Piers was now even more impressed. He asked--"How did you meet him?"
"Met him on the train. I must introduce you. He's quite an amazing fellow. Come up from scratch. Look at this prospectus he gave me."
The two pored over the bright-coloured prospectus, Piers's muscular hands now and again touching Eden's slender, loosely put together ones. When Piers had gone Eden sat down by the desk, as though weary. Why, he thought, resting his head on his hands, was he forced to go through all this in order to secure enough money for his heart's desire? His uncles, when they were young, had taken the pleasures of travel as a matter of course. Renny had been about a good deal--to Ireland, to England, to France during the war, to New York to ride in horse shows. But he--he who wanted with all his soul to go to France and Italy--must be stuck in this backwater where the chief ambition of his family was to preserve the traditions of the past. There was more in life than mere good living, well-bred horses, healthy fruit-trees, going to morning service on Sunday in the little church his grandfather had built. It was all very well for Renny. It suited him down to the ground. And Piers--it would suit him down to the ground--the earth to which he would willingly be tied. It was all very well for a woman nearing one hundred, but she had had a colourful past in Ireland and in India--not that she lived in the past, as did most very old people. She lived greedily in the present and quite often spoke of the future--bless her heart. But before long she must die... she was worth at least a hundred thousand dollars... supposing she left fifty thousand to Renny and divided the remainder equally among her other grandchildren. Ten thousand to each. What could he not do with ten thousand dollars! He would slough off the study of law like the abominably stifling skin of a snake, and go forth and see the world. But he could do it on so much less than ten thousand. Just a little money! He was not greedy--yet all his short life, he was to lack it.

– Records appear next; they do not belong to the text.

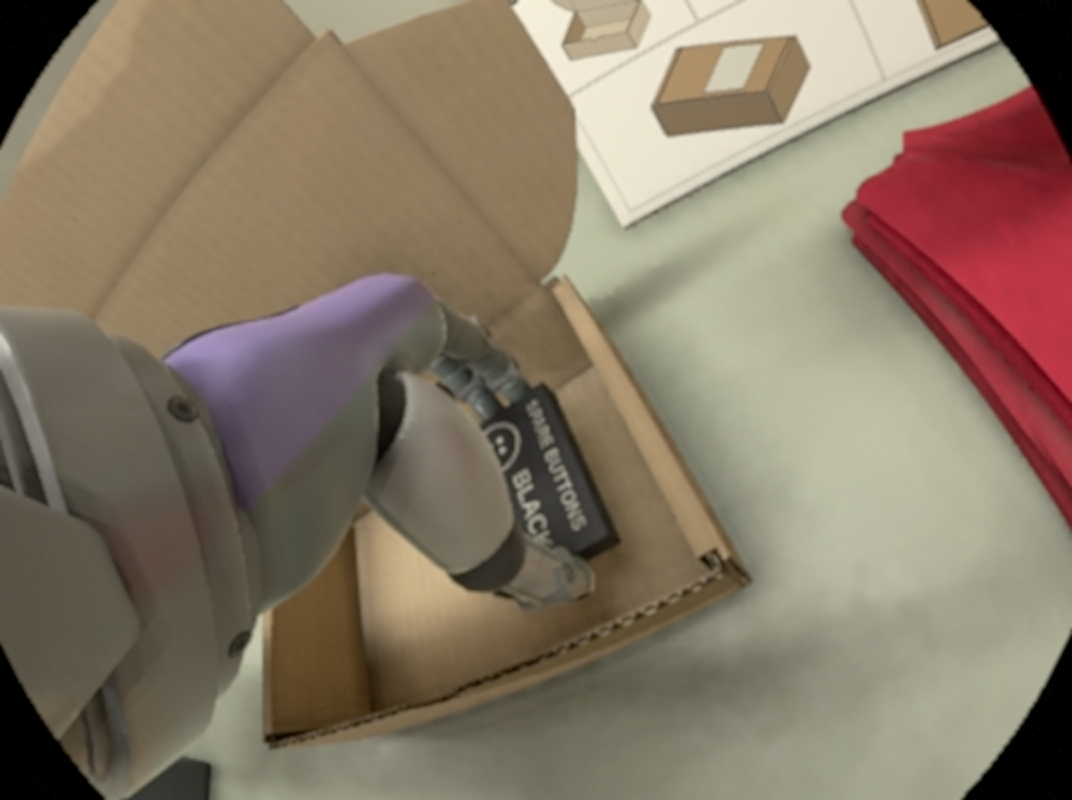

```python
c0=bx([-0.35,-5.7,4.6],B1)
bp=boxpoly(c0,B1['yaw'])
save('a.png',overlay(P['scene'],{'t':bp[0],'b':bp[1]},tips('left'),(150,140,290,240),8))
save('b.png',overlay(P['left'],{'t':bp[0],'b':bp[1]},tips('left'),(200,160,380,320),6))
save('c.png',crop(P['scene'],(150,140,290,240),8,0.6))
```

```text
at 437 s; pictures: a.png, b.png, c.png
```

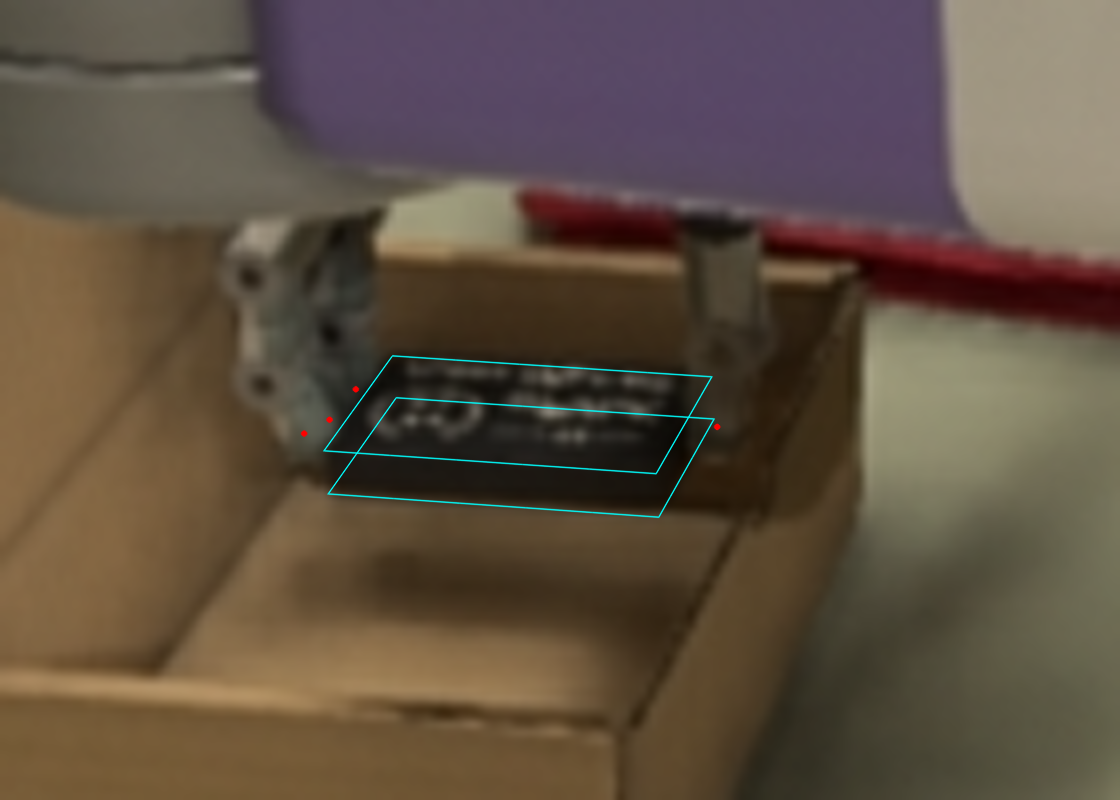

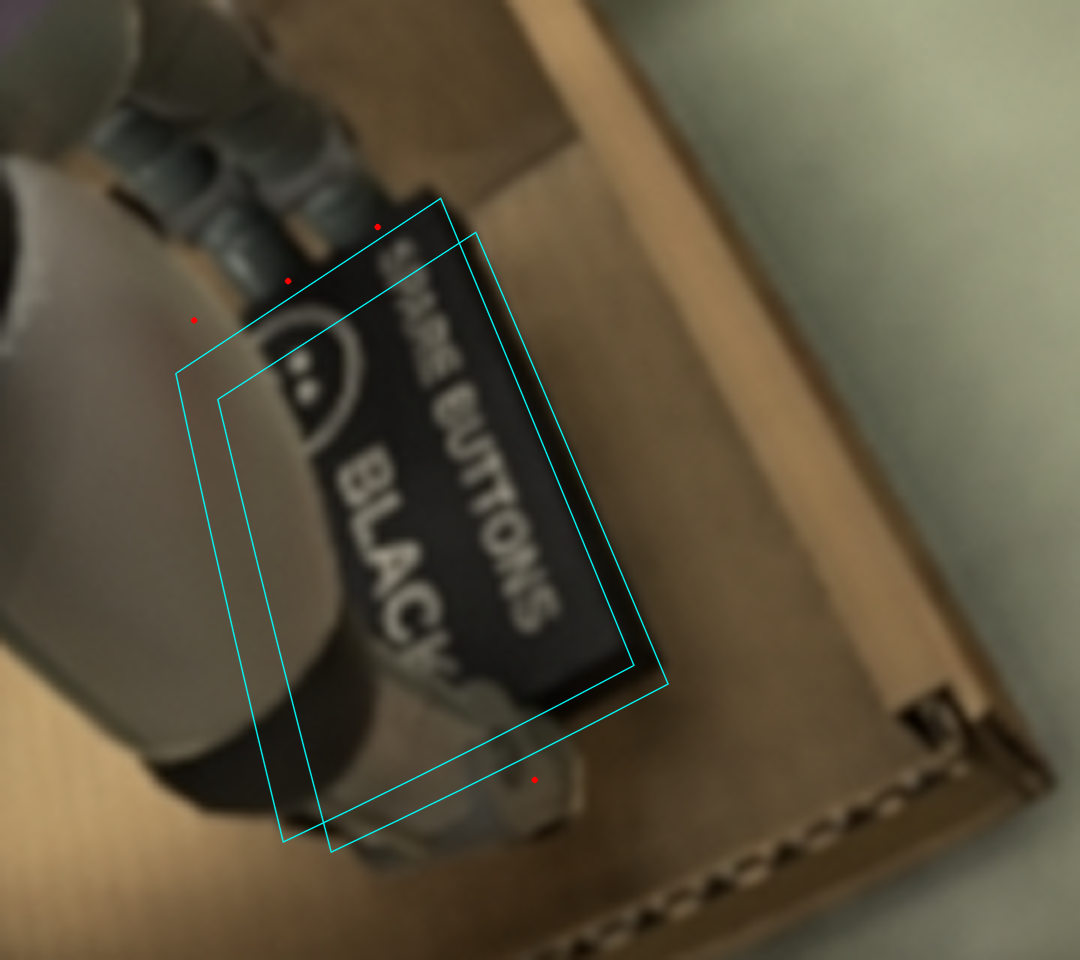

He found Nicholas comfortably disposed after a nap--gouty leg resting on a large ottoman, massive head, with its untidy greying hair, lolling against the back of his padded leather chair. His large brown eyes were but half-open and in one handsome hand with its seal ring he held a meerschaum pipe, the mouth-piece of which disappeared beneath his shaggy moustache. He had responded to Eden's knock with a lazy "Come in," but when he saw who entered his eyes opened wide and he said--"Hello, Eden. Finished your work for the day? And what a day! What a hopeless-looking day! The time of year one should spend on the Riviera."
"And you used to, didn't you--in the old times?"
"I did indeed. Sit down."
"Shall I make you uncomfortable if I sit on this thing? No? I want to talk." He sat down on the ottoman, careful not to incommode Nicholas. It was only then that he noticed Nip, the tiny Yorkshire terrier, luxuriating on his master's relaxed middle--the grey of his long silky hair so blended with the grey tweed. Nip gave Eden a defensive look and wriggled a little closer to the massive comfort of Nicholas, who answered:
"He hates this weather too."
"Lucky dog, to be able to forget it."
"Well, he was put out this morning as usual but stayed not a minute longer than was necessary. What's that you've got?"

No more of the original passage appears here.